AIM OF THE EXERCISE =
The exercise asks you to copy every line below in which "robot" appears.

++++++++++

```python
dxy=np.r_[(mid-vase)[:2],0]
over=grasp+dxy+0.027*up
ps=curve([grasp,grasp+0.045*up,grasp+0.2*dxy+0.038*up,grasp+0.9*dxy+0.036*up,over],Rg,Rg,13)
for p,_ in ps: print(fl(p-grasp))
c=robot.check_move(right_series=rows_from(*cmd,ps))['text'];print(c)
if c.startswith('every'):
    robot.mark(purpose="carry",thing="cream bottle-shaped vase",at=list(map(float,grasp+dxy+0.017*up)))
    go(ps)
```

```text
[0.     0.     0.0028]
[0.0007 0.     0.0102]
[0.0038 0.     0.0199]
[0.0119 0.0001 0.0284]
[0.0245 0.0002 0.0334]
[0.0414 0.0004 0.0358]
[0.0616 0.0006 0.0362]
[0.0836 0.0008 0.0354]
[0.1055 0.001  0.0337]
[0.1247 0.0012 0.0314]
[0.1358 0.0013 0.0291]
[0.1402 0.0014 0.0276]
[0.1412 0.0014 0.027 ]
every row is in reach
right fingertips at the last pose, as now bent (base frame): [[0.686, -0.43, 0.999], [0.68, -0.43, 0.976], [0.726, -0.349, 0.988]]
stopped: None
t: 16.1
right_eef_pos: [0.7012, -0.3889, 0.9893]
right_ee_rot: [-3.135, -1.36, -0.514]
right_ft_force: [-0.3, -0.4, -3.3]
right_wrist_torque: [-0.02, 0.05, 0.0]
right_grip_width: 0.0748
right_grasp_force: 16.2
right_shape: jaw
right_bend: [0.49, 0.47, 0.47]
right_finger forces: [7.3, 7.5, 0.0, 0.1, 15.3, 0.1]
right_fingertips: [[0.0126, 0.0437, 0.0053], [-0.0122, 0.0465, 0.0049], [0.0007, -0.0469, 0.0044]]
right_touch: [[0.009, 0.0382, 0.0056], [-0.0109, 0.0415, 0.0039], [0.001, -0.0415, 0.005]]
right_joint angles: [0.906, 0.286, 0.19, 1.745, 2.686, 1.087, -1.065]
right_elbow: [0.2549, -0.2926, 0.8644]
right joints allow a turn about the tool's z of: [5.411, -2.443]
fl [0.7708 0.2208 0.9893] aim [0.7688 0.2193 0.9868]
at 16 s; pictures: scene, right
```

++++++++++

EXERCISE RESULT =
c=robot.check_move(right_series=rows_from(*cmd,ps))['text'];print(c)
    robot.mark(purpose="carry",thing="cream bottle-shaped vase",at=list(map(float,grasp+dxy+0.017*up)))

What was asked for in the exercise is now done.